Most of One Nation, After All isn’t worth the bother. Mr. Wolfe quotes liberally from his interviews, and, as one snobbishly expects, the responses of 200 supposedly representative suburbanites are in and of themselves utterly uninteresting. Here and there a flash of vernacular wit, like the Cobb County, Ga., resident commenting on civic obligation: “If you sit there eating bonbons and watching As the World Turns , the world is going to turn without you.” Unless you have a professional interest in how sociologists work their voodoo, or you’re hot to contest a specific segment of the Middle-Class Morality Project findings, you need only read the first and last chapters-the first to take measure of Mr. Wolfe as he clears his throat, the last to get the gist in summary and study the implications of “morality writ small.”
Split by the culture wars into hostile factions, American intellectuals do their best to stake out ideologically consistent positions. Traditionalists pledge allegiance to God and family and country; modernists and postmodernists happily offer to reconfigure each element of that holy trinity. Middle-class Americans, says Mr. Wolfe, “distrust ideological thinking”; they see no problem with keeping a foot in each camp. They combine “professions of loyalty to the essential truths of transcendental moral principles” (the sure-fire way to warm a conservative’s heart) with “determined revisions” of those essential truths “to account for contemporary circumstances”-a liberal’s delight.
According to Mr. Wolfe, the middle class practices what Claude Lévi-Strauss called ” bricolage .” Its morality is slapped together on the spot, local and perishable-not for export. The middle class is reluctant to judge. This troubles Mr. Wolfe: He invokes the granddaddy of sociology, Émile Durkheim, who warned that “moral mediocrity” would be the sad byproduct of moral libertarianism. Mr. Wolfe feels that “middle-class Americans might be better off with a little more Kantian backbone in their moral assembly kit.” These worries notwithstanding, he presents morality writ small in a positive light, as a hedge against extremism and partisan excess.

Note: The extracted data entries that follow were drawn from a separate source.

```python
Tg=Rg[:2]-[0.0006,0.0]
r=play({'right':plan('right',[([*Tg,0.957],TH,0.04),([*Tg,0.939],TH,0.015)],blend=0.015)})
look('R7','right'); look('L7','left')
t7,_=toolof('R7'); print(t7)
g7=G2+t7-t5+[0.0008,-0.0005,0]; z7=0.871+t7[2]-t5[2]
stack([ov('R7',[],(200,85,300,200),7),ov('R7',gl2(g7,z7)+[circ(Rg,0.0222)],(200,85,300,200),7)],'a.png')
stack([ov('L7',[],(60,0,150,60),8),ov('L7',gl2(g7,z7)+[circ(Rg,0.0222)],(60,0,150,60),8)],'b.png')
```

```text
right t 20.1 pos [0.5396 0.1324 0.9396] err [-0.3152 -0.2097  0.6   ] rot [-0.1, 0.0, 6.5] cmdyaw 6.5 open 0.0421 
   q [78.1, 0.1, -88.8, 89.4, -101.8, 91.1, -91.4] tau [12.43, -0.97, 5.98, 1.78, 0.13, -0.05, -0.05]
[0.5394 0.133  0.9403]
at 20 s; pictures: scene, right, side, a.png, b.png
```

Though he gives no sign of recognizing the fact, Mr. Wolfe has described a middle class that resembles, in its hazy outlines, our very pragmatic President. Maybe after a while voters and their elected officials always start looking alike, like a dog and its owner.

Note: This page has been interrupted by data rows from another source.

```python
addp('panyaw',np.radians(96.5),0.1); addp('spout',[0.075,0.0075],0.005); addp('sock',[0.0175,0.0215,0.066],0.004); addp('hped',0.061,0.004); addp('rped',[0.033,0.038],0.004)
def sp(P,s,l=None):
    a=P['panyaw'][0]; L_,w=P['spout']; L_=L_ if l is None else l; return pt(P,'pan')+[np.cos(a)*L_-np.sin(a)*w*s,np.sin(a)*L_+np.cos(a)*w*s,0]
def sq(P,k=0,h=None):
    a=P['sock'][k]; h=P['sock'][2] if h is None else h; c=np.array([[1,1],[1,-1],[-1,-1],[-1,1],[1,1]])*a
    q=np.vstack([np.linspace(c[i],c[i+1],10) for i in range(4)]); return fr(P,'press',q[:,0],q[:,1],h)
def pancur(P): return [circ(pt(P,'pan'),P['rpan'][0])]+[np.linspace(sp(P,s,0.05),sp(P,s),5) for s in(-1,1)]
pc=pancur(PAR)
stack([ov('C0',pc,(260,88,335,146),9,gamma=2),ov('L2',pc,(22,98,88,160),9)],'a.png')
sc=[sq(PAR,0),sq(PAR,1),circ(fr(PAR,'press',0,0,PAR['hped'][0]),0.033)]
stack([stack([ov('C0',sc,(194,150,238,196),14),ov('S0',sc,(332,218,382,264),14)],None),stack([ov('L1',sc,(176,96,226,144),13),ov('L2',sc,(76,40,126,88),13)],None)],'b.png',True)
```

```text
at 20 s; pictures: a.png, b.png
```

How can politicians who line up more steadfastly on the left or the right take advantage of the moral flexibility of the middle class? How best to woo this vast, protean segment of the electorate? Mr. Wolfe believes that middle-class Americans like the conservative message, but not the implacable attitude and the shrill tone. To liberals he hears his sample saying, “Trust us more and maybe we will trust you more”-trust in the reasonableness of everyday morality. In short, Mr. Wolfe thinks he can detect in the ebb and flow of middle-class opinion welcoming gestures toward both Republicans and Democrats. His sample is beckoning staunchly opposed political parties home to the center.

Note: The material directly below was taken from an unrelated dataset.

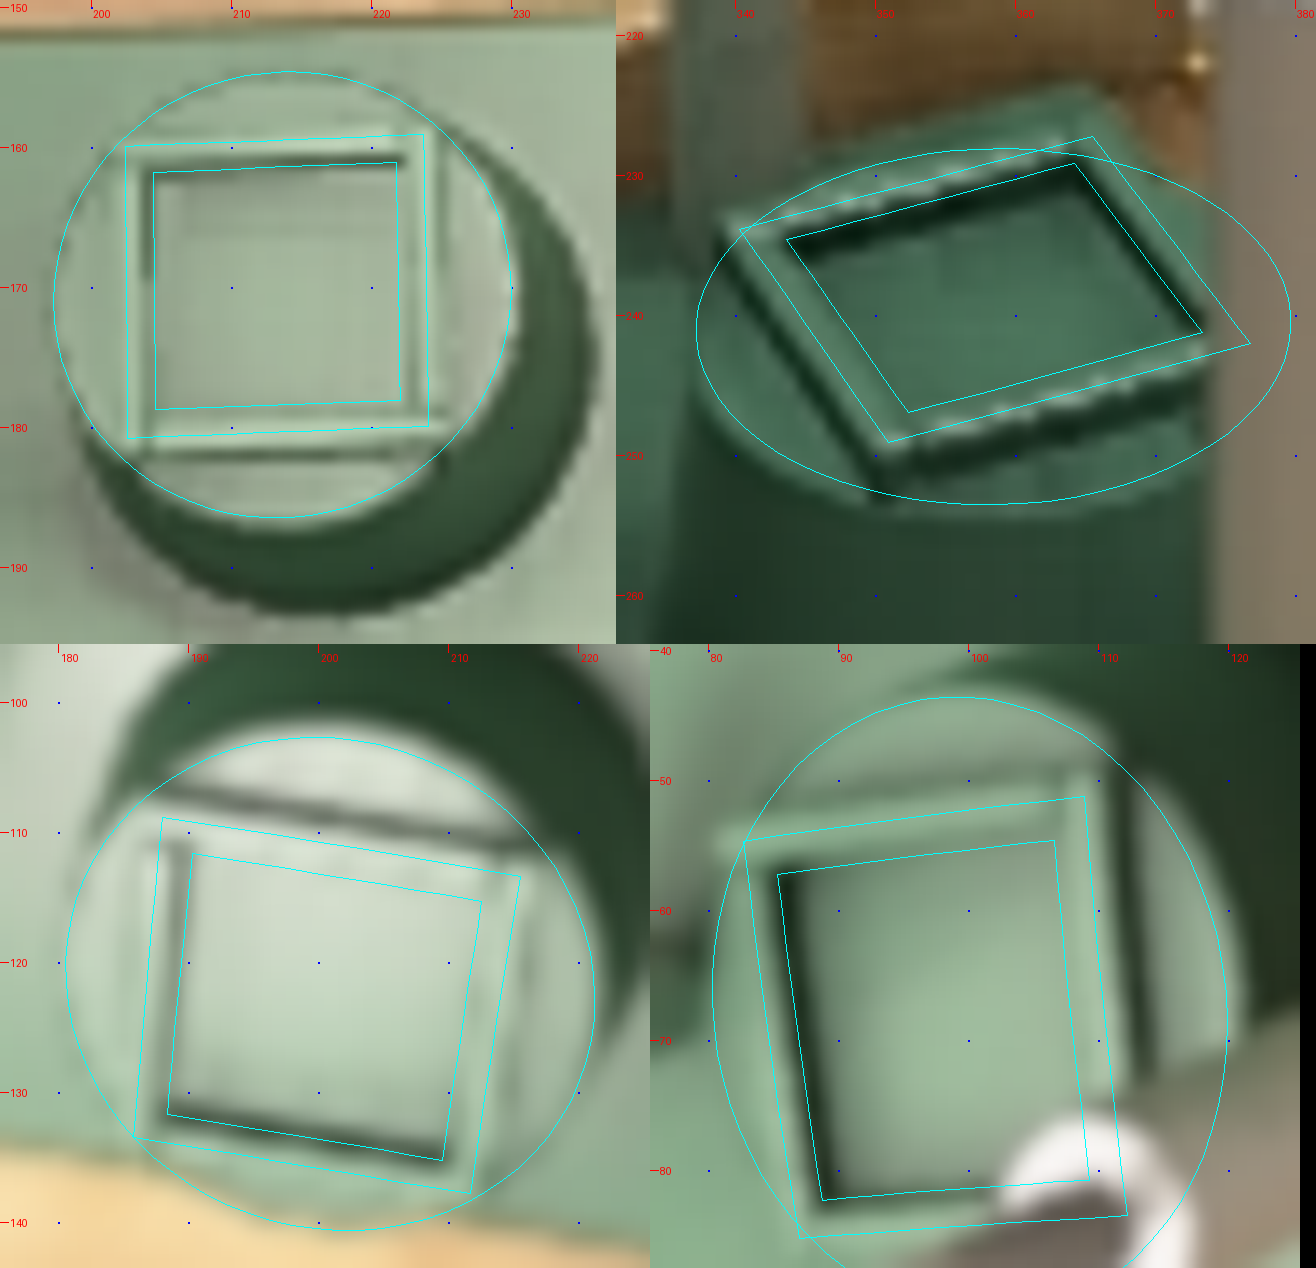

Can you use One Nation, After All to predict the outcome of the current national soap opera? It’s a clouded crystal ball, and my specs are a little grungy, encrusted with F.O.B. residue, but I believe I see how it will all play out. Asked about the morality of Zippergate, the 200 suburbanites (America writ small) would waffle a bit and then pronounce: “If the Prez can wriggle out of this one, more power to him!”